Butter
Butter is the rendering in the Auth. Vers. of חֶמאָה, chemah' (after the Sept. βούτυρον, Vulg. butyrum), wherever it occurs (in Job 29:6, the form is חֵמָה; in Ps 55:21, it is מִחֲמָאֹת, machamaoth'); but critics agree that usually, at least, it signifies curdied milk (from an obsolete root, חָמָה, chamah', to grow thick). Indeed, it may be doubted whether it denotes butter in any place besides De 32:14, "butter of kine," and Pr 30:33, "the churning of milk bringeth forth butter," as all the other texts will apply better to curdled milk than to butter.

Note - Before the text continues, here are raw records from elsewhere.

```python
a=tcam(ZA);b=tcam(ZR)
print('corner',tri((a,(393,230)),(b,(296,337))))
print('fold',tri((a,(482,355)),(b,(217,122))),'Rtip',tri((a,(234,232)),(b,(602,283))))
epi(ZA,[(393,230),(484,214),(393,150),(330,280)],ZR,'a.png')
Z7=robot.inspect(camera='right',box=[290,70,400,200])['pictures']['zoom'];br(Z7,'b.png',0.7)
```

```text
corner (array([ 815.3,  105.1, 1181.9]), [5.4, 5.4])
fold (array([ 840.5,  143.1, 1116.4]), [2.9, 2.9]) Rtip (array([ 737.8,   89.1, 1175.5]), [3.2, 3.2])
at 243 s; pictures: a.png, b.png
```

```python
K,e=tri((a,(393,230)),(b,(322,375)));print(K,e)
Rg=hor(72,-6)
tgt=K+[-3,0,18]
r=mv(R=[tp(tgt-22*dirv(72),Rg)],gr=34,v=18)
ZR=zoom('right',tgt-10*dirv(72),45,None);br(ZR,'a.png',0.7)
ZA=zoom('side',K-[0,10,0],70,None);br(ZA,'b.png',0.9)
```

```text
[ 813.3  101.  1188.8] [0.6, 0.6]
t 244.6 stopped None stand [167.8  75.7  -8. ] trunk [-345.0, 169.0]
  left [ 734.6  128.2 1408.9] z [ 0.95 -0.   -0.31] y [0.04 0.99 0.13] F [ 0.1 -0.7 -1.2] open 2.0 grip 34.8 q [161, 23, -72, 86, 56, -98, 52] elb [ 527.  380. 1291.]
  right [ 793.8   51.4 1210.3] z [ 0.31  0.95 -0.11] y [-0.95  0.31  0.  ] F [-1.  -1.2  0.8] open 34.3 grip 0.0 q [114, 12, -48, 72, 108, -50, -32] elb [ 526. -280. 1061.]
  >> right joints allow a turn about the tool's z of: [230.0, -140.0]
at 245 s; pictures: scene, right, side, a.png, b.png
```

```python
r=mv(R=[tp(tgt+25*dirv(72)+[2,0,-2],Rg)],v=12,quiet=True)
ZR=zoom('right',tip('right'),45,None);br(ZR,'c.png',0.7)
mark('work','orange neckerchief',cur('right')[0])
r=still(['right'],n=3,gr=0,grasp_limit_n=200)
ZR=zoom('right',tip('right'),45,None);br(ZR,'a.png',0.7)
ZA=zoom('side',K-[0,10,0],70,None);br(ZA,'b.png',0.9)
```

In Ge 18:8, "butter and milk" are mentioned among the things which Abraham set before his heavenly guests (comp. Jg 5:25; 2Sa 17:29). Milk is generally offered to travelers in Palestine in a curdled or sour state, "lebben," thick, almost like butter (comp. Josephus's rendering in Jg 4:19, γάλα διεφθορὸς ἤδη).' In De 32:15, we find among the blessings which Jeshurun had enjoyed milk of kine contrasted with milk of sheep. The two passages in Job (Job 20:17; Job 29:6) where the word chemah occurs are also best satisfied by rendering it milk; and the same may be said of Ps 55:21, which should be compared with Job 29:6. In Pr 30:33, Gesenius thinks that
cheese is meant, the associated word מַיוֹ signifying pressure rather than "churning." Jarchi (on Ge 18:8) explains chemah to be cream, and Vitringa and Hitzig give this meaning to the word in Isa 7:15-22. SEE MILK.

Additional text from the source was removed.